The provision of ‘bank-like’ services by non-banks is growing fast and becoming a significant part of the financial services landscape. Enhanced regulatory scrutiny and an economic downturn are unlikely to reverse this trend – therefore the potential for customer harm will remain. Three areas for improvement include:

  1. GREATER SECTOR TRANSPARENCY
    The FCA is clearly stepping up its activity, and the firms themselves have a role to play. However, a lack of transparency is a concern. There is limited information in the public domain despite the sector’s size and (Most of the statistics for this report had to be obtained via specific Freedom of Information Act requests to the FCA, for example). The current FCA approach places too much reliance on sampling and self-certification: the FCA asking firms for things to be done to safeguard customers, and firms saying that they have done them without supplying the underlying proof or a universal FCA check that unequivocally demonstrates the same.
  2. ENHANCE REGULATORY FOCUS
    The remit, skills and resources at the FCA’s disposal need to be reviewed, improved and clarified with respect to e-money and payment institutions as the sector continues to grow. Banks are supervised by both the Prudential Regulatory Authority (a division of the Bank of England primarily concerned with whether banks are safe institutions and financial markets remain stable), and the Financial Conduct Authority (primarily concerned with day to day conduct and whether customers are treated fairly). For e-money and payment institutions, the FCA is effectively having to perform both the FCA and PRA roles. In addition, few non-bank service providers have a dedicated FCA supervisor, with the FCA prioritising cases of consumer harm (i.e. sorting out failures, rather than preventing them in the first place).
  3. IMPROVE CONSUMER PROTECTION
    A further question needs to be asked regarding the future of safeguarding as a protection mechanism instead of FSCS cover, as the lines between banking and ‘bank-like’ services become more blurred from a customer perspective. Now that a wider range of firms can issue payment cards, process direct debits and credit transfers, offer customer-specific sort-codes and account numbers, and hold funds, the onus of understanding which regime their money is held under, and the resulting degree of protection, is becoming too much to ask of consumers. It shouldn’t take a skilled legal practitioner or financial investigator to decipher a firm’s regulatory status and the resulting protection available, let alone whether safeguarding arrangements have somehow been undermined behind the scenes. Financial services have something to learn from the UK travel industry, where “ATOL protected” is a hallmark of confidence that is simple to understand and verify.

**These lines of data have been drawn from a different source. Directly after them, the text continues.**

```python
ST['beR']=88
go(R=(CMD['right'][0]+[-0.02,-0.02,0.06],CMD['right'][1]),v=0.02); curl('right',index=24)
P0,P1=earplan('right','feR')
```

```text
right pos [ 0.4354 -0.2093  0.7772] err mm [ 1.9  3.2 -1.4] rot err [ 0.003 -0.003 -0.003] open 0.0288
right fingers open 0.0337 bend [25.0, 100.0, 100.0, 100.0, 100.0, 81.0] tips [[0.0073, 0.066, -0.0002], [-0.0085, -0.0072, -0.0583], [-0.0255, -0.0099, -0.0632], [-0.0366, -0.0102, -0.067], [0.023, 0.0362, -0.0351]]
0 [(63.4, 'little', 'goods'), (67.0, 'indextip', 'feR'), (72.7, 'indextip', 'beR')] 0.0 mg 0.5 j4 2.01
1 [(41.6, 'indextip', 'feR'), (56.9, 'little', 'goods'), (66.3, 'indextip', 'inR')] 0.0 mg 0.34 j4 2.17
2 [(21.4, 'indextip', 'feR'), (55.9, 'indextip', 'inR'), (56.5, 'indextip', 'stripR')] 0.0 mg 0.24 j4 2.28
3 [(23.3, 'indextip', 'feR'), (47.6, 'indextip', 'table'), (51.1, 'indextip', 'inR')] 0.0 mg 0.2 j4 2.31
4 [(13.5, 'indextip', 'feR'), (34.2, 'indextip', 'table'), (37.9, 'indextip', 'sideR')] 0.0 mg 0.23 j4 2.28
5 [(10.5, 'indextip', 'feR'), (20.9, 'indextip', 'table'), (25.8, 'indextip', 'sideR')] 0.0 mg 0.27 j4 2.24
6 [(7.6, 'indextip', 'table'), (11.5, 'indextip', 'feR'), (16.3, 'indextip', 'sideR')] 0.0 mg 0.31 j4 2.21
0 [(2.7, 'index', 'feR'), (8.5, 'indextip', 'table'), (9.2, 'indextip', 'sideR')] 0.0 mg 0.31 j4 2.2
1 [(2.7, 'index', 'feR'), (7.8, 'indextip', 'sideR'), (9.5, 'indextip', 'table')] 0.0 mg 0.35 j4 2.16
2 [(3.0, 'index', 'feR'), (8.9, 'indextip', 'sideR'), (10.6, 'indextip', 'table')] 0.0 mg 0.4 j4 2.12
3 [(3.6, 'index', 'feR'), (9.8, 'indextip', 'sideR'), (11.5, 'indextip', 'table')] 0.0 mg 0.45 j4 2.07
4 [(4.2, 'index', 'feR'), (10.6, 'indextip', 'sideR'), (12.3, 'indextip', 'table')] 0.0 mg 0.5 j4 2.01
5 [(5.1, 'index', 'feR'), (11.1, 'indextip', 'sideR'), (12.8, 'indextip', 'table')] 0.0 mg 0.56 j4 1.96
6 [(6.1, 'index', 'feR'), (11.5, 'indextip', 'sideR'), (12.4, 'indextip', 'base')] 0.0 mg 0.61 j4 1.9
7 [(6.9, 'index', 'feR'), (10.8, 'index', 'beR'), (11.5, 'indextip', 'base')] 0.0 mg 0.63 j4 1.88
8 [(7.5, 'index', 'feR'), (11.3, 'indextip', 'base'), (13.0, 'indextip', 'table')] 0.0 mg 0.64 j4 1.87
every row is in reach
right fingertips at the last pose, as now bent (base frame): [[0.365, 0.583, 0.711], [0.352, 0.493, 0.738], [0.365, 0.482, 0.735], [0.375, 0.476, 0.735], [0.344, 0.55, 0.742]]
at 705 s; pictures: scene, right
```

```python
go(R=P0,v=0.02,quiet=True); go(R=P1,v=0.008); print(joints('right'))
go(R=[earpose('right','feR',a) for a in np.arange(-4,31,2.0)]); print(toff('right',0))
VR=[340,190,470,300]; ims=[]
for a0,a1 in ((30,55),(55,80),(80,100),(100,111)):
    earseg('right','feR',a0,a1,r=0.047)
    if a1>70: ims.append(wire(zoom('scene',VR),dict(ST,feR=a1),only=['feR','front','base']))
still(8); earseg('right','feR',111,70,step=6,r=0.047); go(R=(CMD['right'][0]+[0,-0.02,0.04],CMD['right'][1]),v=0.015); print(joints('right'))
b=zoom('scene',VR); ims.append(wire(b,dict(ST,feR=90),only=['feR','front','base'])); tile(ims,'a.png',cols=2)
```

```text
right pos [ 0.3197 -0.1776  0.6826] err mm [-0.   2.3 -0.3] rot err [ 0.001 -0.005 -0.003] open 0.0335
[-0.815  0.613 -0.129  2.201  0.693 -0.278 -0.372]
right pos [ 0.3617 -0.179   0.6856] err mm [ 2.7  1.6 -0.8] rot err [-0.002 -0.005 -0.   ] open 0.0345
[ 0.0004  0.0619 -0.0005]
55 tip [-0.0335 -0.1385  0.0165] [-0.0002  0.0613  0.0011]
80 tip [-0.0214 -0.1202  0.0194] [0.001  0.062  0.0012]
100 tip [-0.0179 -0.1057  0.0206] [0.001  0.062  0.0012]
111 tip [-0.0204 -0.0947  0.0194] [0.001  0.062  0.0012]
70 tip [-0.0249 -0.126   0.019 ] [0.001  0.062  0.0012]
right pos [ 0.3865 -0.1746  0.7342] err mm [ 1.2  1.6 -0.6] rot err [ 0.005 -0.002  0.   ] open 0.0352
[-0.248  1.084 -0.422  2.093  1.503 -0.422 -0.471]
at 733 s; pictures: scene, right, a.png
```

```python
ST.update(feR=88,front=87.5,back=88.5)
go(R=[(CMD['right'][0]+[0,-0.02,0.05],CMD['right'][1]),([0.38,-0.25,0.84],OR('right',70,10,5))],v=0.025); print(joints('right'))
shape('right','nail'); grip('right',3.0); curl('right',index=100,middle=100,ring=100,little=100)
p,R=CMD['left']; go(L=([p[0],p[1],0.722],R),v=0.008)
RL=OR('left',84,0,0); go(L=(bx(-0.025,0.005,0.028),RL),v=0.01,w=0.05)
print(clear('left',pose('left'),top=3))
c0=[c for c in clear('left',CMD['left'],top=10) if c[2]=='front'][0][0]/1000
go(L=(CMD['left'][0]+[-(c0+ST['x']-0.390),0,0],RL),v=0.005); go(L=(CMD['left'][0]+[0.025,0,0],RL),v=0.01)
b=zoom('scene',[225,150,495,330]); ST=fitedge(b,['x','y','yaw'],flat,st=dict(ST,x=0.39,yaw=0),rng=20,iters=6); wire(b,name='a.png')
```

If safeguarding continues to be the only form of protection for customers of e-money and payment institutions, then the FCA should obtain clear proof that adequate segregation and reconciliation of customer funds is being performed in every case, the firm can facilitate the immediate return of funds on request during normal business operations, verify that clear and credible orderly wind-down plans (so called “living wills”) are actually maintained to expedite the return of all customer funds if the business fails, and ensure that adequate capital is available to pay for insolvency costs.

Conclusion

The line between bank and non-bank provision of financial services is becoming increasingly blurred due to the significant growth in the number and use of electronic money and payment institutions. While differences in the level of protection exist, consumers need to be adequately warned, with a clearer hallmark of safety that discriminates between banks and non-banks, including transparency into how funds are safeguarded in the case of the latter. Alternatively, e-money and payment institutions should be incorporated within the scope of the FSCS.

The industry needs to work on improving transparency and maintaining trust against a backdrop of an expected increase in enforcement action and business failure. It will have to pay the cost one way or the other. Regardless, the FCA should raise its game to more proactively scrutinise firms to prevent consumer harm.